- Date posted
- 5y
- Date posted
- 5y
I am seeing a doctor today... gonna ask to be put on Zoloft 😞
- Date posted
- 5y
I’m so sorry your OCD has attached to your relationship. This is very common for ocd sufferers and you are certainly not alone. Testing is a compulsion and will only make you less certain of your feelings, not more. As hard as it is to resist doing this, you must! It’s only going to fuel your obsession. Don’t beat yourself up so much for doing it already though! You fell into one of the most common ocd traps and we’ve all been there. It’s a sucky feeling but you’ve done no irreversible damage. Your relationship does not have to end because of ocd. Are you able to connect with an ocd specialist? Getting started with ERP can help you regain confidence and learn to tolerate this distress.
- Date posted
- 5y
Also: this is a good page to read to get a basis for ROCD: https://ocdla.com/rocd-relationship-ocd-myth-of-the-one-3665
- Date posted
- 5y
I’m gonna ask my doctor today if there’s any way to help me find one. I’m just nervous of my doctor judging me and telling me to end my relationship... bc I had that happen before 😞
- Date posted
- 5y
@Mandy7710 That’s common with people who have no professional understanding or training in OCD. Ask for a referral from your doctor, but don’t feel the need to go into details about your obsessions. Just say you’re struggling with obsessive thoughts and anxiety and after a little research you’d like to speak with an ocd specialist to see if they can help. Some doctors also may not have referrals to an ocd specialist and instead will send you to a general therapist who’s just as uninformed. I know I had to seek out an ocd specialty center in my area to get the right treatment. General practitioners and referrals from them got me no where.
- Date posted
- 5y
@pureolife 😞 I cry everyday about if I love my partner or not.... 😞 I am love him a lot... reading that what if I had actual doubts about him... I remember getting mad at him and saying things I didn’t mean... 😞 I still love kissing my partner.
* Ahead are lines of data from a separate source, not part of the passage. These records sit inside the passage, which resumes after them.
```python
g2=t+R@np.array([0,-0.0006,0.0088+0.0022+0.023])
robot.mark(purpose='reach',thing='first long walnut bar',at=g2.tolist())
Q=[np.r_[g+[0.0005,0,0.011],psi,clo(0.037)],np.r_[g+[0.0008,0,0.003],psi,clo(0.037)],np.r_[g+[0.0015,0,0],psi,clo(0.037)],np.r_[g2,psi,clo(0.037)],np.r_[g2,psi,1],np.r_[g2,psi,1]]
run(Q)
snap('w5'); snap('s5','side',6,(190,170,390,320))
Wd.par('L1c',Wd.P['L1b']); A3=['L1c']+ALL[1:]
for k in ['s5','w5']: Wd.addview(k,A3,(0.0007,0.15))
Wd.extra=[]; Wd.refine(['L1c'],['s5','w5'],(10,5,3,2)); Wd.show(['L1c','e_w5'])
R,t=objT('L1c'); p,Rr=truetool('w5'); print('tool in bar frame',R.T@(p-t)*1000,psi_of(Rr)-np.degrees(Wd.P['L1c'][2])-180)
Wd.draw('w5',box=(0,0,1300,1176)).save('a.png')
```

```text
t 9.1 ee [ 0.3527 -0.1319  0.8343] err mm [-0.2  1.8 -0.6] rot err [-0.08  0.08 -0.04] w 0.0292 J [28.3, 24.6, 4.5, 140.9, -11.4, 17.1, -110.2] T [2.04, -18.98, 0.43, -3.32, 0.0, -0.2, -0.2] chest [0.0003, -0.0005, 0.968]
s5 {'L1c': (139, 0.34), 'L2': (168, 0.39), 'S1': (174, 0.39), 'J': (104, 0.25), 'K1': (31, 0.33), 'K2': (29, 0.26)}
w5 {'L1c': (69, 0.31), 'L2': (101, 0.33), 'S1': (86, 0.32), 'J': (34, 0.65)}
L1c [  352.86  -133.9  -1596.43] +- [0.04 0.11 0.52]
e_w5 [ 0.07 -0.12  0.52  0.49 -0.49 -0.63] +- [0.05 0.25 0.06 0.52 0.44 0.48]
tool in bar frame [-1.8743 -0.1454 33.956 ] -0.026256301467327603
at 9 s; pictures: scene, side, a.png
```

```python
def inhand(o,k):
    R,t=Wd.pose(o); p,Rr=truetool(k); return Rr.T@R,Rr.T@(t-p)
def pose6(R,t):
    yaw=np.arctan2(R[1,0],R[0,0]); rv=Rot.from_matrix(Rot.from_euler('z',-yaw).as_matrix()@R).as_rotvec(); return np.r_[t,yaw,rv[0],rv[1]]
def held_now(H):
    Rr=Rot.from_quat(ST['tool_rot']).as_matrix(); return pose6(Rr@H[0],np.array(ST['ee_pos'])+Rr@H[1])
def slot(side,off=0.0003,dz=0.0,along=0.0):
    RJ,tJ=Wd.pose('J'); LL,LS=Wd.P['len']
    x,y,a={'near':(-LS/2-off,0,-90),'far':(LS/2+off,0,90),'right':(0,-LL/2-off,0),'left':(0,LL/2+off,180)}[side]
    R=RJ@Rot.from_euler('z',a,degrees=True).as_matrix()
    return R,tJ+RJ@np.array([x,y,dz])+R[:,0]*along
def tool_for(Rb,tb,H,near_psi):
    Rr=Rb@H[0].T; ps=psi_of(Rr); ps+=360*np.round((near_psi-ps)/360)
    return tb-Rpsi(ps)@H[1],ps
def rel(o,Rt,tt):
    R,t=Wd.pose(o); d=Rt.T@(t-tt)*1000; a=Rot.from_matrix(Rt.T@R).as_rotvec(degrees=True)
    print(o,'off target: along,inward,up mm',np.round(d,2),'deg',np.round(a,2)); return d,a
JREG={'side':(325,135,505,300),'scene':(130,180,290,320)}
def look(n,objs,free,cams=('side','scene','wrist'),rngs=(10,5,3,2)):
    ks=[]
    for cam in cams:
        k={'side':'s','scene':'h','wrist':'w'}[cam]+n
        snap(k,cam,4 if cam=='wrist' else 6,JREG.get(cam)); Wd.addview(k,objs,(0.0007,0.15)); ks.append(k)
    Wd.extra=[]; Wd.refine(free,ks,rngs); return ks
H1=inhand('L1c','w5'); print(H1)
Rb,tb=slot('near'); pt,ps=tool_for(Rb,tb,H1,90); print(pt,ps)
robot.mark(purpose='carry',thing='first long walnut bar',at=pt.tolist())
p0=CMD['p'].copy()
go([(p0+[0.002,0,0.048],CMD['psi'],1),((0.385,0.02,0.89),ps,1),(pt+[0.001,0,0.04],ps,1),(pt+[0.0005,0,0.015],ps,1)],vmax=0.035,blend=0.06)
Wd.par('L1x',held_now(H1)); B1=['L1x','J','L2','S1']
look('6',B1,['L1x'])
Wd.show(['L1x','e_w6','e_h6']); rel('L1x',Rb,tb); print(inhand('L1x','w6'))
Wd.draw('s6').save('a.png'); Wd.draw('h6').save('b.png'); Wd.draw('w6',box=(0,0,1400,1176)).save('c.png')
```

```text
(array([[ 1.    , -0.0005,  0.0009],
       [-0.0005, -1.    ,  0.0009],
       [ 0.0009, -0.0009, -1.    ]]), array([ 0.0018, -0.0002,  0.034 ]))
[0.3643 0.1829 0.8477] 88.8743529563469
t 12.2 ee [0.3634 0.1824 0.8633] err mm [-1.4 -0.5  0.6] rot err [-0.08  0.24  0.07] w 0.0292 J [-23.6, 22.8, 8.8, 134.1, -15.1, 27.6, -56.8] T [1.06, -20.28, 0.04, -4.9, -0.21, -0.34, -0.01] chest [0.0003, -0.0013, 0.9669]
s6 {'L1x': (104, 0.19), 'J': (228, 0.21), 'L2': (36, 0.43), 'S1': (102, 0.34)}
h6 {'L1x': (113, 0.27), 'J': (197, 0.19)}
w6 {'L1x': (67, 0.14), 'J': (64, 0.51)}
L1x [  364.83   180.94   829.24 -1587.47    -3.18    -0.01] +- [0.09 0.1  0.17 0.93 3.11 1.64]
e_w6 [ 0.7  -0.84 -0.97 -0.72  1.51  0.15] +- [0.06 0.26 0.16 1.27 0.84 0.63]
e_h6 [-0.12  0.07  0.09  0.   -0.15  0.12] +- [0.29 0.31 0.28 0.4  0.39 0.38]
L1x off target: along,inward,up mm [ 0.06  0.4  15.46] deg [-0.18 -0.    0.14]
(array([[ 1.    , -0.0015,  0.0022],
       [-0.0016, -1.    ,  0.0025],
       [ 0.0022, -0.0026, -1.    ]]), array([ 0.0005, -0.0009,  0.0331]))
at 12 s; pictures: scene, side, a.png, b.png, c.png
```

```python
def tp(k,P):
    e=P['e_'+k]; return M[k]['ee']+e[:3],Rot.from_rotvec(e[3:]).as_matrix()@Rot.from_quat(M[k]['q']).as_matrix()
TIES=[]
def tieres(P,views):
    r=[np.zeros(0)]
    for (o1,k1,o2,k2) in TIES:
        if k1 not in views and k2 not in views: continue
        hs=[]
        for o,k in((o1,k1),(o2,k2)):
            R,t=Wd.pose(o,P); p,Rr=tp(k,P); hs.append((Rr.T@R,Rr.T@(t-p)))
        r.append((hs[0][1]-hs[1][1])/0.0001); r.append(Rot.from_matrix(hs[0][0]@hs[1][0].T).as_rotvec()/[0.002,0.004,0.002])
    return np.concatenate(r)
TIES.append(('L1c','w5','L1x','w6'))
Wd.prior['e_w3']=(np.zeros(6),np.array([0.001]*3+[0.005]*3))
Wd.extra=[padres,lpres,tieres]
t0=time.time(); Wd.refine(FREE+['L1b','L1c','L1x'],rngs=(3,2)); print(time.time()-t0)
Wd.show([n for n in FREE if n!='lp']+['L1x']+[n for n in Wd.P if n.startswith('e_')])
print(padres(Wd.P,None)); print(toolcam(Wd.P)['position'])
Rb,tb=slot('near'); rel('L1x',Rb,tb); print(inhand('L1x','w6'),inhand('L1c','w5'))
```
He’s seen me go through this before.. he knows I cuddle up to him bc I’m scared and stressed out... it’s so hard to ignore them... 😞😞 sometimes I don’t hear voices.... I always test myself a lot... been testing myself for 7 years straight... what if it really is me!?.. 😞😞 I don’t wanna new partner. I still love being around him... Yesterday I almost broke up with him but I ignored the urge... I’m worried what if I am with him for the wrong reasons... when I know I am with him bc I love him... but then I hear you don’t love him enough and you know that... just be friends with him.. you can move in without him... find a new partner... I’m scared to get help bc what if I find out it’s actually me!? 😖 I focused on his flaws way too much 😞
- Date posted
- 5y
@Mandy7710 This is definitely OCD. The what ifs, the testing, the constant rumination and anxiety, etc. is textbook OCD. Treatment can and will help you. I’m so sorry you’ve been dealing with this for so long! Do NOT break up with him. That is actually a compulsion (we often think breaking up and facing that devastation is better than dealing with this constant doubt and uncertainty and pain.) but with proper ocd treatment, you can leave to manage these thoughts and even have them dissipate over time with ERP. Can you use one of the therapists available through this app? I know some areas don’t have access to that feature, but if you do you’d know you’re getting the right help.
- Date posted
- 5y
@pureolife I am hoping to hear back from someone about that soon. I went to the doctors and got Zoloft. Right now I am freaking out about just being friends with him and it causing me to panic badly.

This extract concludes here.